In 1985, South Africa’s apartheid dictator PW Botha, faced with a critical security situation, offered Mandela release from prison but only if he unconditionally rejected violence as a weapon of political change. Mandela rejected the offer.

After Botha suffered a stroke, his succesor, F. W. de Klerk released 71-year-old Mandela and legalised all formerly outlawed parties.

Addressing crowds in Dublin in 1990 (Dublin was the first capital city in the world to grant him Freedom of the City status) and also the Oireachtas, he said that the people of Africa, and the people of Ireland “should be free to govern themselves and to determine their destiny”.

Mandela’s staunch support for the Republican Movement led to senior Ulster Unionist Party politician Frank Millar describing him as a “black Provo”. During a meeting with Gerry Adams in South Africa on the 20th anniversary of the 1981 Hunger Strike, Mandela described Sinn Féin as “an old friend and ally” for supporting us “very strongly during the anti-apartheid struggle”.

In 1995, the ANC invited senior members of Sinn Féin to South Africa to discuss a peace process in Ireland. The British Government lobbied hard to stop the meeting.
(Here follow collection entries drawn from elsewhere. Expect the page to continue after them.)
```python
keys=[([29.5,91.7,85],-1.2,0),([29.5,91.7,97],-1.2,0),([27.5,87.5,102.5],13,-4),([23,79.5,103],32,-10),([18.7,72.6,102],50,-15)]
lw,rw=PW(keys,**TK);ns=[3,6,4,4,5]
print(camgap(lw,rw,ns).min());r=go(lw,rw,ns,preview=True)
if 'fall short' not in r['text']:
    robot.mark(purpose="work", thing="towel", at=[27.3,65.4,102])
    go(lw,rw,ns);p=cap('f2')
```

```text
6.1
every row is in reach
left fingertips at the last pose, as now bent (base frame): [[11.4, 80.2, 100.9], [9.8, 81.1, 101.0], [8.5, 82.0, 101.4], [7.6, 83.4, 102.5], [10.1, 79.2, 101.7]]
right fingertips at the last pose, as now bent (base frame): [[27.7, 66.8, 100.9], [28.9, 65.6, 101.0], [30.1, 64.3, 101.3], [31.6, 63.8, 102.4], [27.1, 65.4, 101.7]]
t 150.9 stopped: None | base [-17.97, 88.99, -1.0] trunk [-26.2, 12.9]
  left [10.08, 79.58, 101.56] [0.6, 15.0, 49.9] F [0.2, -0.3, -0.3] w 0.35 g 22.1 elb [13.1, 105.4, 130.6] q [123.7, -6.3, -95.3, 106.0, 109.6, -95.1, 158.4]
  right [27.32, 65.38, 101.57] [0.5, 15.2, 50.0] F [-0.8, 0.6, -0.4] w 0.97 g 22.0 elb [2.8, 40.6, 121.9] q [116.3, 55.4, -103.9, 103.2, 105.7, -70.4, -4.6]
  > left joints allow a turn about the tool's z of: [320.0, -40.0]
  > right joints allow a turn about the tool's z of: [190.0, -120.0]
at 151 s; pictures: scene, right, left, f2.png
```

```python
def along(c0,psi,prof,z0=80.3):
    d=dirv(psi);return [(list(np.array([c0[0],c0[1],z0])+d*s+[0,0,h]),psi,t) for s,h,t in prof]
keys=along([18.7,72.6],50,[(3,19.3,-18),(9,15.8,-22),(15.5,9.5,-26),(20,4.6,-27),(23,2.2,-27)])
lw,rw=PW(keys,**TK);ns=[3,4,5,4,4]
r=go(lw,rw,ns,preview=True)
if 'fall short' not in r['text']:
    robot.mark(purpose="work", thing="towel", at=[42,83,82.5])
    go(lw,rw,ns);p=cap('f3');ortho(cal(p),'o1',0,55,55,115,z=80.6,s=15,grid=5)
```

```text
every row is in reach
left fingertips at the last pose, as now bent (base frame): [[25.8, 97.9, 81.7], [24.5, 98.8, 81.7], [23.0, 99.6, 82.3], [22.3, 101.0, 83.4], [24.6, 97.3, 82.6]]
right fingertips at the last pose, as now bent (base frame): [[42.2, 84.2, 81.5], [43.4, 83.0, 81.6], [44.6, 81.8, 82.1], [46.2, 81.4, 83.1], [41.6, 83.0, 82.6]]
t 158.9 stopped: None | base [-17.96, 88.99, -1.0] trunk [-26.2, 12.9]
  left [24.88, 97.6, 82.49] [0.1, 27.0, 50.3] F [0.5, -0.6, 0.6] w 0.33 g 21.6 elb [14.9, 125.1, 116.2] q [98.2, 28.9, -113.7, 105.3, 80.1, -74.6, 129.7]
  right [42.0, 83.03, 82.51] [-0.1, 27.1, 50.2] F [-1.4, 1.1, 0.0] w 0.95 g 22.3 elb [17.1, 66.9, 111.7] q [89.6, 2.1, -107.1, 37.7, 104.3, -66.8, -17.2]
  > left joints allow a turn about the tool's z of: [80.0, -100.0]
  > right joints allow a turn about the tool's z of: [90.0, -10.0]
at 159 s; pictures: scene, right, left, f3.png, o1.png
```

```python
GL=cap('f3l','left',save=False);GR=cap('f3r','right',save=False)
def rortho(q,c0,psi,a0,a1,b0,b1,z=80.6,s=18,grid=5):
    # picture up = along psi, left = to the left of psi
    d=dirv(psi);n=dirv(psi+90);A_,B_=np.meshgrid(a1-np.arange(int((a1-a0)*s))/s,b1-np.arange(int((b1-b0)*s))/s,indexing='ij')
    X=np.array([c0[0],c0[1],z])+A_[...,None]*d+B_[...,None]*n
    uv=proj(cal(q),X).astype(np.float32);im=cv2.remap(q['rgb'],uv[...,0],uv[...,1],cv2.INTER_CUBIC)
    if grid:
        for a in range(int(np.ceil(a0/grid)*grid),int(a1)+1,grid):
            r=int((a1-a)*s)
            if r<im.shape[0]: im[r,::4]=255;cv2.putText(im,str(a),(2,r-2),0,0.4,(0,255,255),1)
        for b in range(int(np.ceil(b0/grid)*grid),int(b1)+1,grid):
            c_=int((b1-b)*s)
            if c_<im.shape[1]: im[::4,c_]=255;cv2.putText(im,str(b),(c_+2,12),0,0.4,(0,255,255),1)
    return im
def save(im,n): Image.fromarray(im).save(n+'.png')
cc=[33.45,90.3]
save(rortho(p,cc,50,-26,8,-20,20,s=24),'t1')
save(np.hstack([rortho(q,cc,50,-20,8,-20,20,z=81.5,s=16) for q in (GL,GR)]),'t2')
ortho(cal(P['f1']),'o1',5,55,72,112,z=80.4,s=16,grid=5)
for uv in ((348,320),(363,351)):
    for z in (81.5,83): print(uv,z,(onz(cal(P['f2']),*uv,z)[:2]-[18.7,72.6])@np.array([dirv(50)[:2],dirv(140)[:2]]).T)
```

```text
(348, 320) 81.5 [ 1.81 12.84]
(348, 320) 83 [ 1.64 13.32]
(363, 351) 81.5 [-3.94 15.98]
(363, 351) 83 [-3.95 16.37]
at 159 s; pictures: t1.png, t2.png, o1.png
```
Mandela, then elected president by a landslide in the first free and democratic elections in South Africa,  defied them, having his photo taken shaking Gerry Adams’s hand. Many more meetings between the ANC and Sinn Féin took place throughout the following years in both Ireland and South Africa. Former MK activists even came to Ireland to visit republican POWs in prison to discuss the negotiations and tactics.

As the media continues to debate and wrestle with Mandela’s legacy, for oppressed people across the globe he will continue to be an inspiration.